Una lerda justicia que empieza a moverse
Una vez consumado el golpe de Estado de noviembre de 2019, las instrucciones de la embajada norteamericana a sus operadores políticos en el país fueron precisas: había que destruir al MAS IPSP de raíz; para ello, se orquestó un aparato represivo que se encargó de perseguir, encarcelar y enjuiciar a ciudadanos que la inteligencia norteamericana consideraba altamente peligrosos. De esa manera, funcionarios públicos, militantes conocidos o simples activistas sociales, fueron objeto de una sañuda represión, con amenazas públicas de por medio hechas por el actualmente prófugo Arturo Murillo, ministro de gobierno de aquella nefasta dictadura.
El abuso de la Justicia por parte de ese funcionario hizo posible el encarcelamiento de inocentes ciudadanos, no sólo militantes del partido depuesto por la fuerza, sino de miembros del órgano electoral. Si la OEA había inventado el embuste del fraude, había que darle consistencia al interior del país, poniendo entre rejas a quienes habían sido encargados de llevar adelante aquel proceso electoral en el que había salido electo una vez más Evo Morales Ayma. Muchos de esos acusados continuaron encerrados incluso después del triunfo popular que hiciera posible el retorno del MAS IPSP al gobierno.
Con absoluta justicia, el Ejecutivo ha promulgado una amnistía general para todos los perseguidos políticos por la derecha golpista, ante la protesta de representantes de la oposición que ven en este acto un gesto de venganza. Nada de ello; ni siquiera comparable con la execrable decisión de esa Justicia de dejar en fojas cero los crímenes perpetrados en gobiernos neoliberales, como el caso de El Porvenir, cuyas víctimas, humildes campesinos y trabajadores del agro que realizaban una pacífica marcha, fueron emboscados y masacrados por órdenes directas del entonces prefecto departamental de Pando Leopoldo Fernández, hoy en libertad para vergüenza de jueces venales que se prestaron al dolo. Los ahora beneficiados con la amnistía, no cometieron crimen alguno y fueron simplemente eso: perseguidos políticos; es decir, hostigados por pensar diferente a los “pititas”.

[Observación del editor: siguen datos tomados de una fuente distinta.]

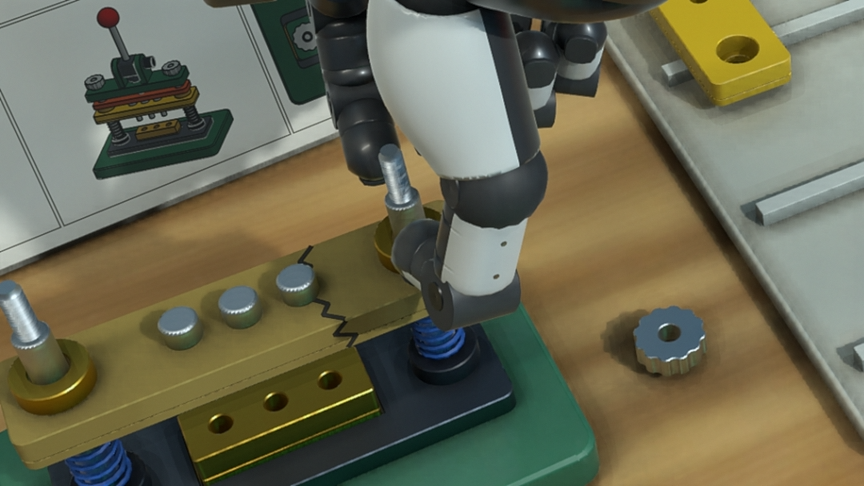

Esta acción ha venido felizmente acompañada por la decisión de la Asamblea Legislativa Plurinacional –es decir, por los representantes que el pueblo ha elegido en elecciones libres y democráticas– de iniciar un juicio de responsabilidades a aquellos delincuentes que, una vez consumado el asalto al poder, se dedicaron al enriquecimiento ilícito, a los negociados y corruptelas de diversa índole –oportunamente registrados por medios de comunicación y en redes sociales– y a la persecución, asesinato, masacres y violaciones de los más elementales derechos humanos individuales y colectivos. Enjuiciar implica otorgar a los acusados las debidas garantías que impliquen el reconocimiento al derecho del debido proceso; algo que los golpistas y la derecha reaccionaria negaron a cientos de compatriotas.

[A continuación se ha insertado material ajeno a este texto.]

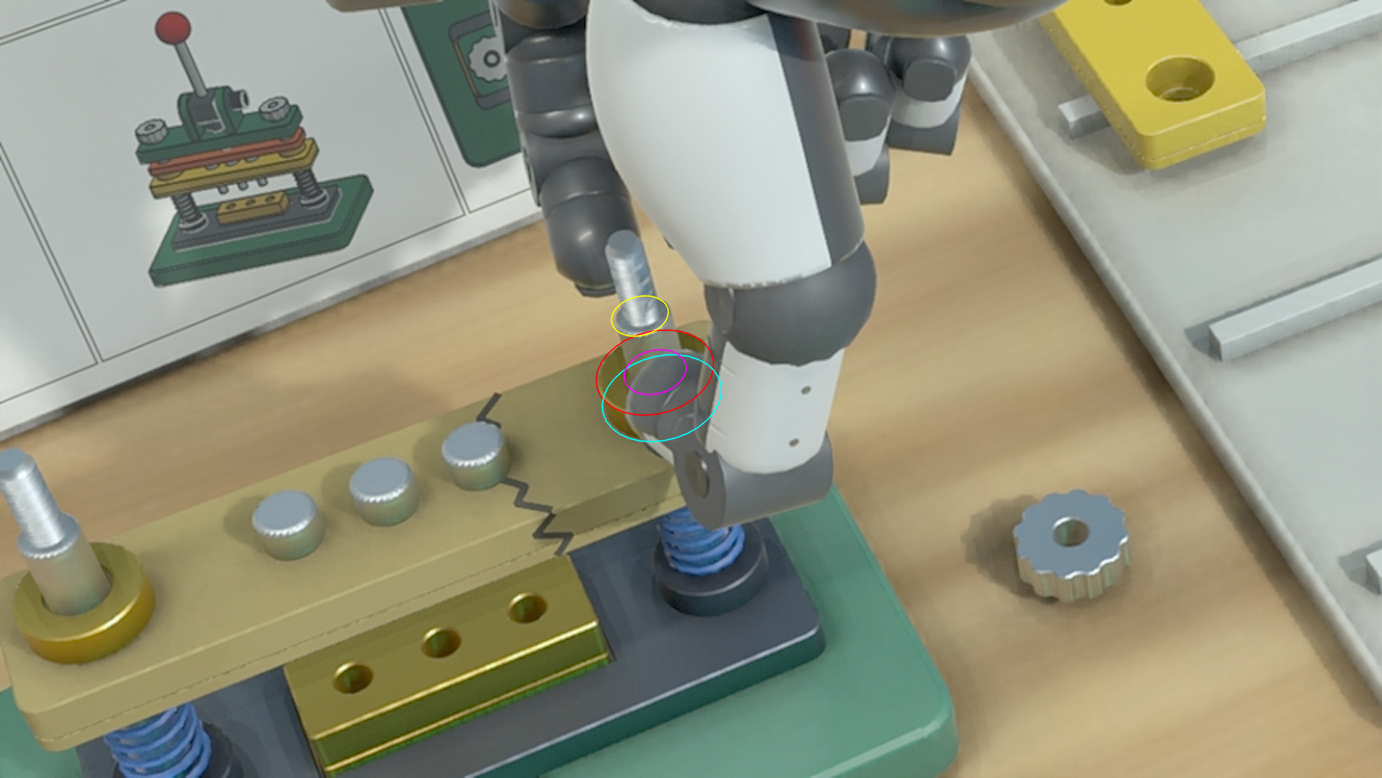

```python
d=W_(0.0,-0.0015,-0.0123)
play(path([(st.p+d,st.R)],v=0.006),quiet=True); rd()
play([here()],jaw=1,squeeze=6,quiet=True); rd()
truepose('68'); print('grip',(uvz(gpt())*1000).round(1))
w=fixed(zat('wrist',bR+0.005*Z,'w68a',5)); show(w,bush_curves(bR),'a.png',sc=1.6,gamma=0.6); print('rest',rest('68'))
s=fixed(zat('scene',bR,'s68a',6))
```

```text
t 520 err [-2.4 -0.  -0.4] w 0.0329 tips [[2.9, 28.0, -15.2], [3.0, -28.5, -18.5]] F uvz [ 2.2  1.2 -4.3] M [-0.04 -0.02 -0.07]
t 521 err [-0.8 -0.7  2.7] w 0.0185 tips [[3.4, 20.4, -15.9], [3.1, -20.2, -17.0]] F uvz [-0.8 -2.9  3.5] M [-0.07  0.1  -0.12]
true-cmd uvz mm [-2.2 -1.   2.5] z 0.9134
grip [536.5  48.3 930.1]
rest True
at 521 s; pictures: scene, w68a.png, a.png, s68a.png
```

Ambas decisiones demuestran la voluntad política de hacer justicia. Decenas de familiares de quienes cayeron bajo las balas criminales de malos militares y “motines” vendidos por treinta monedas de plata, reclaman no sólo una impostergable reparación, sino conocer la verdad. La memoria popular necesita nutrirse no sólo de la identidad de los autores materiales de esos crímenes, sino de aquellos que, detrás de un escritorio, instruyeron la vileza. Sin duda, las investigaciones apuntarán a los intocables, es decir, a los funcionarios del Departamento de Estado que instrumentaron con el Secretario General de la Organización de Estados Americanos (OEA) las condiciones para la perpetración del golpe de Estado y de las consiguientes masacres y persecuciones. Al menos, esos nombres deberán ser expuestos al escarnio público, como parte de la reparación de la afrenta recibida.
Hoy, la Justicia tiene la oportunidad de reivindicarse; no solo aquella dependiente del Poder Judicial, sino aquella que debe ser administrada por nuestros legisladores. Es imperativo un juicio rápido y transparente, que visibilice el modus operandi de estos delincuentes, que les garantice la legítima defensa pero que no olvide la evidencia de las víctimas mortales, los negociados consumados, la sangre derramada y el dolor de cientos de familias de asesinados y estigmatizados.
Nunca más vigente que ahora, la consigna movilizadora frente a las dictaduras: ¡Ni olvido ni perdón!